Wenn wir uns schon einmal dazu aufraffen konnten, aufzuräumen, dann gleich radikal. Die Idee an sich ist zwar löblich, aber auch sehr frustrierend. Unorganisiert wie wir sind, fangen wir an verschiedenen Ecken in der Wohnung an und haben plötzlich so viele Baustellen, dass wir nicht mehr wissen, wo uns der Kopf steht – und das frustriert. Statt sich also die gesamte Wohnung auf einmal vorzunehmen, sollte man lieber Raum für Raum vorgehen. Und auch hier noch einmal in kleine Einheiten unterteilen. Sie wollen die komplette Küche auf Vordermann bringen? Dann nehmen Sie sich zunächst nur den Kühlschrank vor. Ist dieser sauber, folgen die Küchenschränke, dann der Backofen, usw. Kleine Schritte erscheinen nicht nur machbarer, sondern liefern auch schneller Erfolgserlebnisse.

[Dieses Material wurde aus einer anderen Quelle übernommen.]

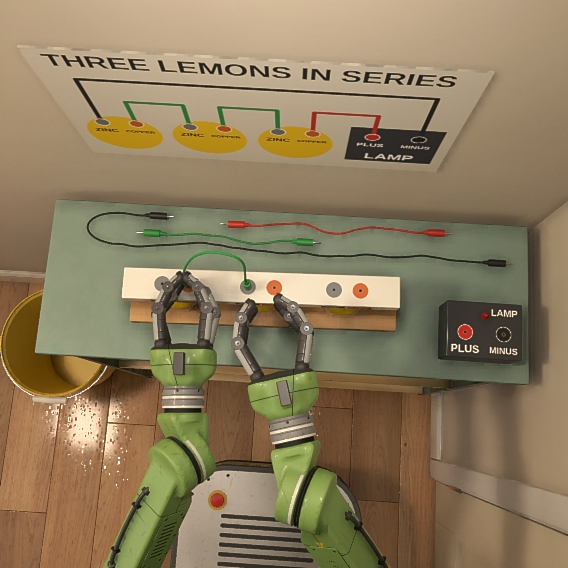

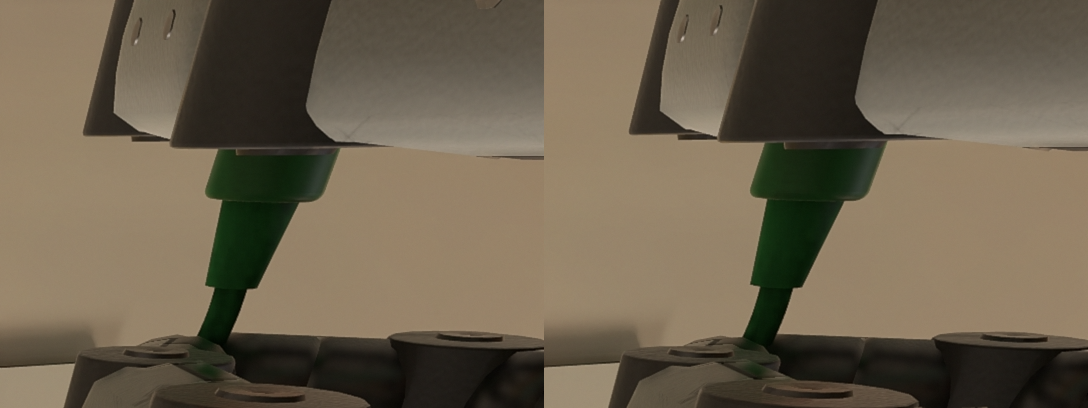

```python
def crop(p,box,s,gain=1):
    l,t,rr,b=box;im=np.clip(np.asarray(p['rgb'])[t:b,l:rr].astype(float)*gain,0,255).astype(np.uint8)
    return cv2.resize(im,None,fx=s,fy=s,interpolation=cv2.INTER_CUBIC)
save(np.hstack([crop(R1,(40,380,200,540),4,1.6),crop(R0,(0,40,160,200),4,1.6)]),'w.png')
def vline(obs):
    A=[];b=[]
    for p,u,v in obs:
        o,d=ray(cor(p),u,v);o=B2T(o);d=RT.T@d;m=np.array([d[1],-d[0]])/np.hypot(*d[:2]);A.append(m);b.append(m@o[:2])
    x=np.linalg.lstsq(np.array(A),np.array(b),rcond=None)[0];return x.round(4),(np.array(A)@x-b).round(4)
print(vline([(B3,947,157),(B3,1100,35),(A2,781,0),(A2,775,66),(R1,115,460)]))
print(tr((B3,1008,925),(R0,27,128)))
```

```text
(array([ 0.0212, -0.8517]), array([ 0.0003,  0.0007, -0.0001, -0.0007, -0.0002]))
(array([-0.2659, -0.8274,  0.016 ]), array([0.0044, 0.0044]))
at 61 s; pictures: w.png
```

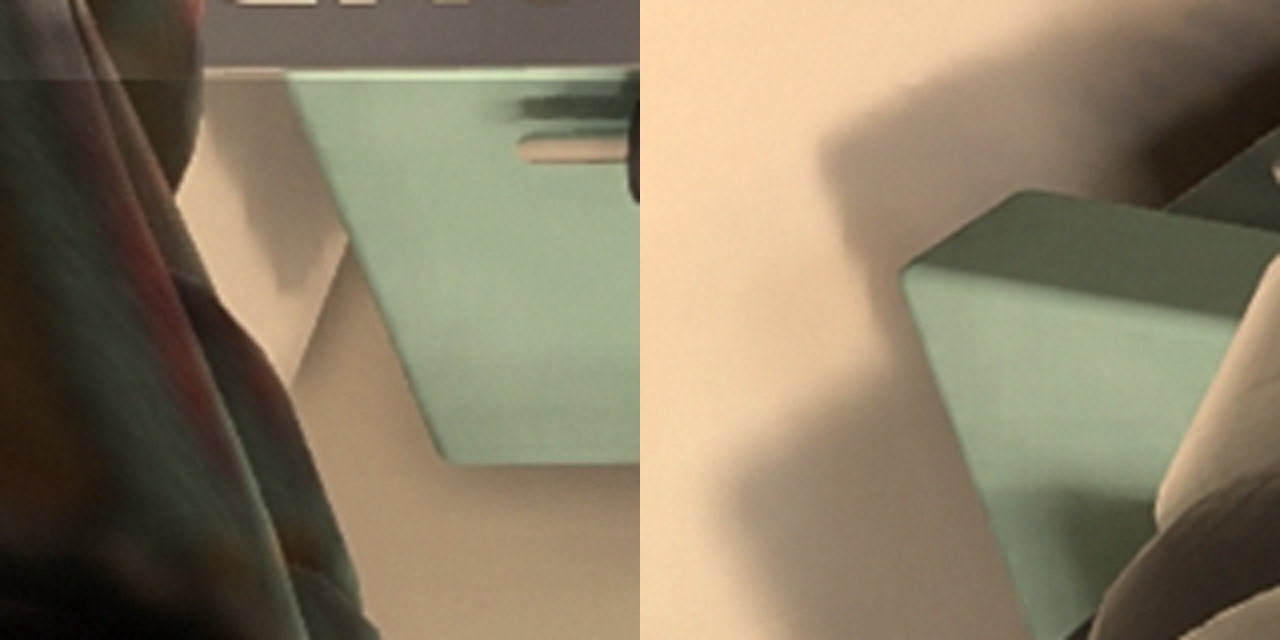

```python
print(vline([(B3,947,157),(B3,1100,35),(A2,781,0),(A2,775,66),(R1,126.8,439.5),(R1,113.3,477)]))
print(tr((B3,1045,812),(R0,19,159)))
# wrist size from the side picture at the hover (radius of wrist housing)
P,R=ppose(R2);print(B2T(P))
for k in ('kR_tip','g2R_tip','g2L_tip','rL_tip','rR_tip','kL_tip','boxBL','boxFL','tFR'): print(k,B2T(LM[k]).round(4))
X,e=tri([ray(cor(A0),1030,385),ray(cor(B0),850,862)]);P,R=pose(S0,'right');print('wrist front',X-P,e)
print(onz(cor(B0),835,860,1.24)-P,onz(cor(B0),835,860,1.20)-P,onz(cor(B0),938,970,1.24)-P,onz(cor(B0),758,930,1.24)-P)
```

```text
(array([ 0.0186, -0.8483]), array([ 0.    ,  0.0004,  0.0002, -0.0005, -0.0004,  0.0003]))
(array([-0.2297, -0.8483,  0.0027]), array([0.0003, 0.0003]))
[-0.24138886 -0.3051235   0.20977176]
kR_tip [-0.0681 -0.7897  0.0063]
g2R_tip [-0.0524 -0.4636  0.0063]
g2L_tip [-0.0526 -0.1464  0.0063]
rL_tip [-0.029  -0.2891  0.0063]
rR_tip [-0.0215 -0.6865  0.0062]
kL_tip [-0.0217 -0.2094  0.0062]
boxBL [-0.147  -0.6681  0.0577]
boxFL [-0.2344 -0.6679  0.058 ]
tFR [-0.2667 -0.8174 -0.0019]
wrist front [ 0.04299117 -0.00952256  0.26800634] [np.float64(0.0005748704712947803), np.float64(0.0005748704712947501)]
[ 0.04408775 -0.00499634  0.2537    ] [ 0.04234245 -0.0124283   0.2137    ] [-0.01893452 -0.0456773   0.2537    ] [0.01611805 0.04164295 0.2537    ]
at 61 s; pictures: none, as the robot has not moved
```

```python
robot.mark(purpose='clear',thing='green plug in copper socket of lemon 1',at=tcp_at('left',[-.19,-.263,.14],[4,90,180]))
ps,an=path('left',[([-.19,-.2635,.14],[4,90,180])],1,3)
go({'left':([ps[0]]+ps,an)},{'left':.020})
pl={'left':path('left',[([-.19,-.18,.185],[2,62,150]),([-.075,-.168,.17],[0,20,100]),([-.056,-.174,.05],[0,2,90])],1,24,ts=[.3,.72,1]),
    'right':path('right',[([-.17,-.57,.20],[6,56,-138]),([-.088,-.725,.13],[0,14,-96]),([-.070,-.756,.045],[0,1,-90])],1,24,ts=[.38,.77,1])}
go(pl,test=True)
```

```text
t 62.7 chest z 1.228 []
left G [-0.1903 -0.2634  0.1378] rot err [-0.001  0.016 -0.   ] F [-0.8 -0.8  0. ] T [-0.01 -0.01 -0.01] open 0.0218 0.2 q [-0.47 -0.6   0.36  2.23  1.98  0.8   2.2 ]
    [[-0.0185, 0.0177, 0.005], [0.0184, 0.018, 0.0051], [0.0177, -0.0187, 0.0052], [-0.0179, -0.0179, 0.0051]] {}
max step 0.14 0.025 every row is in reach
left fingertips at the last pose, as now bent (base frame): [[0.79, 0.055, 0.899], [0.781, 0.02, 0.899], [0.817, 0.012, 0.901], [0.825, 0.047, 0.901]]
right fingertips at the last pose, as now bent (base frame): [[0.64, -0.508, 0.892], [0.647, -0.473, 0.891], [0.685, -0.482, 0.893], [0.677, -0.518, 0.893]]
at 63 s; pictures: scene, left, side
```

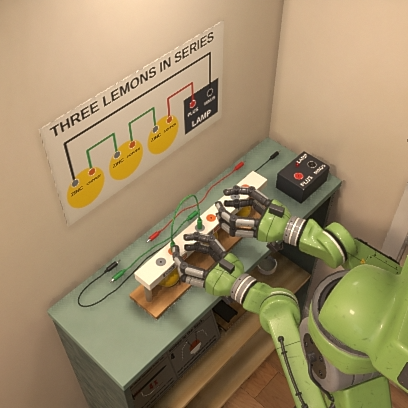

5. SOS-Trick für schnelle Ordnung

Wer Besuch erwartet und schnell Ordnung schaffen möchte, für den ist folgender SOS-Tipp Gold wert. Bevor Sie wild "drauf los aufräumen", sollten Sie den Raum verlassen und die Augen schließen, bevor sie den Raum wieder betreten. Achten Sie genau, worauf Ihr Blick als erstes fällt – und genau diese Dinge räumen Sie zuerst auf. Meist sind es der Boden und große Flächen wie Tische und Sideboard-Oberflächen. Sind diese frei von wahllos herumliegenden Gegenständen, wirkt es sofort ordentlicher. Mit diesem Trick verzettelt man sich nicht unnötig in Kleinigkeiten, die dem Gast sowieso nicht auffallen.